Subtracting from 29 its product of digits (18), we obtain a palindrome (11).
Adding to 29 its reverse (92), we get a palindrome (121).
29 is nontrivially palindromic in base 4.
29 is an esthetic number in base 6, base 9, base 13 and base 14, because in such bases its adjacent digits differ by 1.
It is a strong prime.
29 is a truncatable prime.
It is a cyclic number.
It is a Sophie Germain prime.
It is a Chen prime.
29 is a Gilda number.
It is a tetranacci number.
It is a Lucas number.
It is a magnanimous number.
It is an alternating number because its digits alternate between even and odd.

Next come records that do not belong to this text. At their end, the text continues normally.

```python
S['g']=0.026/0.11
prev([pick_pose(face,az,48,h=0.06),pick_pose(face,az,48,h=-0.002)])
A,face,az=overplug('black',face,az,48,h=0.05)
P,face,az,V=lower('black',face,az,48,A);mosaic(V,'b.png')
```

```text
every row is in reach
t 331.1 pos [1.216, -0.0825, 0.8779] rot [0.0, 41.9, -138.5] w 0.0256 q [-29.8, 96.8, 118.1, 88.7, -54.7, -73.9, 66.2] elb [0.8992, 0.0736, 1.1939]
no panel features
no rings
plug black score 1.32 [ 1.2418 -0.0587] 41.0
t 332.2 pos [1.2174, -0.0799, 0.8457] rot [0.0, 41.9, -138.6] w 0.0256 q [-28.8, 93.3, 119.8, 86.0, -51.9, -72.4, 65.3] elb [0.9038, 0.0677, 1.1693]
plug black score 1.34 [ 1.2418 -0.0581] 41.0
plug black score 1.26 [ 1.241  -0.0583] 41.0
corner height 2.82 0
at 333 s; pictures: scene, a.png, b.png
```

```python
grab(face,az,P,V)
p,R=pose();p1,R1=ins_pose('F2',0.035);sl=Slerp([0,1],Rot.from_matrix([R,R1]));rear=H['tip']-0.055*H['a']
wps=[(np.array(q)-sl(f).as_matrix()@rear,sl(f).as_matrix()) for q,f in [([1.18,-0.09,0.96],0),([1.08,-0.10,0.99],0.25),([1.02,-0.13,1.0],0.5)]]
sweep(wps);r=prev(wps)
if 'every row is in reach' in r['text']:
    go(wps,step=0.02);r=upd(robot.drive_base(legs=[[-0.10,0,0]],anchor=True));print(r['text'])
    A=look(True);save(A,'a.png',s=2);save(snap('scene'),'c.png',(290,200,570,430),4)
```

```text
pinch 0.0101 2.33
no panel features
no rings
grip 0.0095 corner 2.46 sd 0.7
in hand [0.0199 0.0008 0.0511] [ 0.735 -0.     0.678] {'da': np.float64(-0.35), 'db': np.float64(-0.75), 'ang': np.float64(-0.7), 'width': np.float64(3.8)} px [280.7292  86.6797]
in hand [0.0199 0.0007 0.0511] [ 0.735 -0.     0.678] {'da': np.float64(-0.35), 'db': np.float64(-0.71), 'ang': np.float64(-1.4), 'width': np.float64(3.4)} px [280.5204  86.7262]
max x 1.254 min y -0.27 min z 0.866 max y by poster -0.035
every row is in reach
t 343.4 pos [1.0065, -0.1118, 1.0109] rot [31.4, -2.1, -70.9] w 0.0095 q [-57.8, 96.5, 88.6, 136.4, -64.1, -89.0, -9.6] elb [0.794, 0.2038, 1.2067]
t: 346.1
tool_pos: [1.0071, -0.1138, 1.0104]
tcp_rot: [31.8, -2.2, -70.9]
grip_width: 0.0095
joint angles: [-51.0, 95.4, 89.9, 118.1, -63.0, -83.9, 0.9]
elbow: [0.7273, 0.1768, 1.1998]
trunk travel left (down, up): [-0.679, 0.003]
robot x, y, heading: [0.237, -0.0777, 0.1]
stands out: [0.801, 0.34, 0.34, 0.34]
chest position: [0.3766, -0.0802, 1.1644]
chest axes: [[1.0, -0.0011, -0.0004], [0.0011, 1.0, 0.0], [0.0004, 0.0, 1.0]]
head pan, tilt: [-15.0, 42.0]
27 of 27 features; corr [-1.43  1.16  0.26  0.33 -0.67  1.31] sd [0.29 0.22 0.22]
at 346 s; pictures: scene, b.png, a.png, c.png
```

29 is an undulating number in base 4.
It is the 12-th Perrin number.
It is a Curzon number.
It is a plaindrome in base 6, base 8, base 10, base 11, base 12, base 13, base 15 and base 16.
It is a nialpdrome in base 7, base 9 and base 14.
It is a congruent number.
It is a good prime.
It is an amenable number.
29 is an equidigital number, since it uses as much as digits as its factorization.
29 is an evil number, because the sum of its binary digits is even.
The square root of 29 is about 5.3851648071. The cubic root of 29 is about 3.0723168257.